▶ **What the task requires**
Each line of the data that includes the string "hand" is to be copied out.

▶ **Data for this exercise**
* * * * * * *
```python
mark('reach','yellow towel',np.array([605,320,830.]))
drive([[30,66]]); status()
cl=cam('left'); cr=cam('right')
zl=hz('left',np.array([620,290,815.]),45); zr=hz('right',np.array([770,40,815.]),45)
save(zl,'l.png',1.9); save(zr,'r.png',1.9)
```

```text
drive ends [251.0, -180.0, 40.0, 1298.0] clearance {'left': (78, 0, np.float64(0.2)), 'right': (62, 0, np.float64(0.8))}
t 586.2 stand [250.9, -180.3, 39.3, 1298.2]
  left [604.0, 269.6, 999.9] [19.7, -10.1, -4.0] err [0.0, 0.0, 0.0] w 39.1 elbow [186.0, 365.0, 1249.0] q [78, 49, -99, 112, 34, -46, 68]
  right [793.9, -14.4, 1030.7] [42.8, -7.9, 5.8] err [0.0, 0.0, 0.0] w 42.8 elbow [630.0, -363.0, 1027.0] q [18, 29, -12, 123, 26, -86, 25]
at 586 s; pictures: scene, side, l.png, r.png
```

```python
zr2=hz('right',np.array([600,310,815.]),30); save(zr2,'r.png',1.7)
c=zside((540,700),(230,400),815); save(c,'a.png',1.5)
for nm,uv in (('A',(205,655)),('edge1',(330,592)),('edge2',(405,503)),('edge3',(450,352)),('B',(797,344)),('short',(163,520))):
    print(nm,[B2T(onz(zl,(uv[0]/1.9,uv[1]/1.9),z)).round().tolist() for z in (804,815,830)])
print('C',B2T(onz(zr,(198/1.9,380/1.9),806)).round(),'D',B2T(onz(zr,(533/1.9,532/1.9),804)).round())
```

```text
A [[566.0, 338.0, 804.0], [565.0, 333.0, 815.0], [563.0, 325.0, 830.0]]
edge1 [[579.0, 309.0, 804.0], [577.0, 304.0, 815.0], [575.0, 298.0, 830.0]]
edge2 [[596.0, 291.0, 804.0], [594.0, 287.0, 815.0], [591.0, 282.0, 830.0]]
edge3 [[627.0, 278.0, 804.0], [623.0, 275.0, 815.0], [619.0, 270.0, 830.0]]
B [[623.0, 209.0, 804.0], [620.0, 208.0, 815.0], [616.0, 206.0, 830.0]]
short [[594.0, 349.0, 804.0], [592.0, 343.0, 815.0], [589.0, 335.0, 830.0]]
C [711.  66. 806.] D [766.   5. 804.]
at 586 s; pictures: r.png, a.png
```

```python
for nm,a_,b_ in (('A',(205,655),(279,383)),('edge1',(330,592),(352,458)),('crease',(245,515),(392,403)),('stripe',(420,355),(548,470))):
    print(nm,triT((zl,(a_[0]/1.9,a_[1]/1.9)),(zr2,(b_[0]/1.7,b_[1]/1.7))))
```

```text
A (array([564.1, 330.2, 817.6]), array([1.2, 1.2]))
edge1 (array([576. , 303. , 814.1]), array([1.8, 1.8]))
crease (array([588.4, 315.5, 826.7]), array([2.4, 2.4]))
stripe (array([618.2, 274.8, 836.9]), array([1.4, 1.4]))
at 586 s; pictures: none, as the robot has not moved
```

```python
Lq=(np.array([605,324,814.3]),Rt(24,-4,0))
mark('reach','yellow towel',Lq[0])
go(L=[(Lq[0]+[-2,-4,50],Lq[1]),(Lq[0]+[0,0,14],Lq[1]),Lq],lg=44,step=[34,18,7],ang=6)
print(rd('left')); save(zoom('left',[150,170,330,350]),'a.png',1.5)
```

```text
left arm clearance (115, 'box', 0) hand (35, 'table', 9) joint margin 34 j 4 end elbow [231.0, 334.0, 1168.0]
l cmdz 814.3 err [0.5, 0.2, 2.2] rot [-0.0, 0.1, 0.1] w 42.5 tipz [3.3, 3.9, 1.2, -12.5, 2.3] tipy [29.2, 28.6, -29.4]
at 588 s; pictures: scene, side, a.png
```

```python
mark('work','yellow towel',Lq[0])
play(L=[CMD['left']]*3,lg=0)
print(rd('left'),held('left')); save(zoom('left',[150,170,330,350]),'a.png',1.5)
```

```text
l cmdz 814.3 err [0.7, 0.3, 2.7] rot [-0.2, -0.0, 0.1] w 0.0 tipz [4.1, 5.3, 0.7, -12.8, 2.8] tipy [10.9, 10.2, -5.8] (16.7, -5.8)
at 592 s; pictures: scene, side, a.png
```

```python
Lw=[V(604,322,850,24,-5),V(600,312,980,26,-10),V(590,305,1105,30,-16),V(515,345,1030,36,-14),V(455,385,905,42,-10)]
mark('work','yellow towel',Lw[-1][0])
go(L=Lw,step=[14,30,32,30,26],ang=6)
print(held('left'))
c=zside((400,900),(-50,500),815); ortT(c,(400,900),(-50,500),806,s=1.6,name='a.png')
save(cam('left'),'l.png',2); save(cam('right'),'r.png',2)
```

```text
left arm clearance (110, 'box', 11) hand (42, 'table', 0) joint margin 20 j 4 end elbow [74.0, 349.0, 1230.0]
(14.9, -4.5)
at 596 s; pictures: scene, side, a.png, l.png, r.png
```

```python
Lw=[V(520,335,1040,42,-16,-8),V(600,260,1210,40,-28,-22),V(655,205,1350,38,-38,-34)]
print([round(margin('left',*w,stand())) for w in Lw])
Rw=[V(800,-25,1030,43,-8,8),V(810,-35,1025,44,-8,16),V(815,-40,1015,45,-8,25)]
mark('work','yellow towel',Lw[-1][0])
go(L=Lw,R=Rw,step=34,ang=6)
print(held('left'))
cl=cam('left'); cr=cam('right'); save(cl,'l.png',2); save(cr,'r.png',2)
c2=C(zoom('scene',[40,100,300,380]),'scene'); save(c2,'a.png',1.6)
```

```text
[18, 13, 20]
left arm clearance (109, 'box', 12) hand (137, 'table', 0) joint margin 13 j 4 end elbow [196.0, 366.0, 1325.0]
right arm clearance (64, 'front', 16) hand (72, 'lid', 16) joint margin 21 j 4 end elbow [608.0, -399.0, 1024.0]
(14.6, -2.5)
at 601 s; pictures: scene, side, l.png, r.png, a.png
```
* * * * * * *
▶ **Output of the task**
left arm clearance (115, 'box', 0) hand (35, 'table', 9) joint margin 34 j 4 end elbow [231.0, 334.0, 1168.0]
left arm clearance (110, 'box', 11) hand (42, 'table', 0) joint margin 20 j 4 end elbow [74.0, 349.0, 1230.0]
left arm clearance (109, 'box', 12) hand (137, 'table', 0) joint margin 13 j 4 end elbow [196.0, 366.0, 1325.0]
right arm clearance (64, 'front', 16) hand (72, 'lid', 16) joint margin 21 j 4 end elbow [608.0, -399.0, 1024.0]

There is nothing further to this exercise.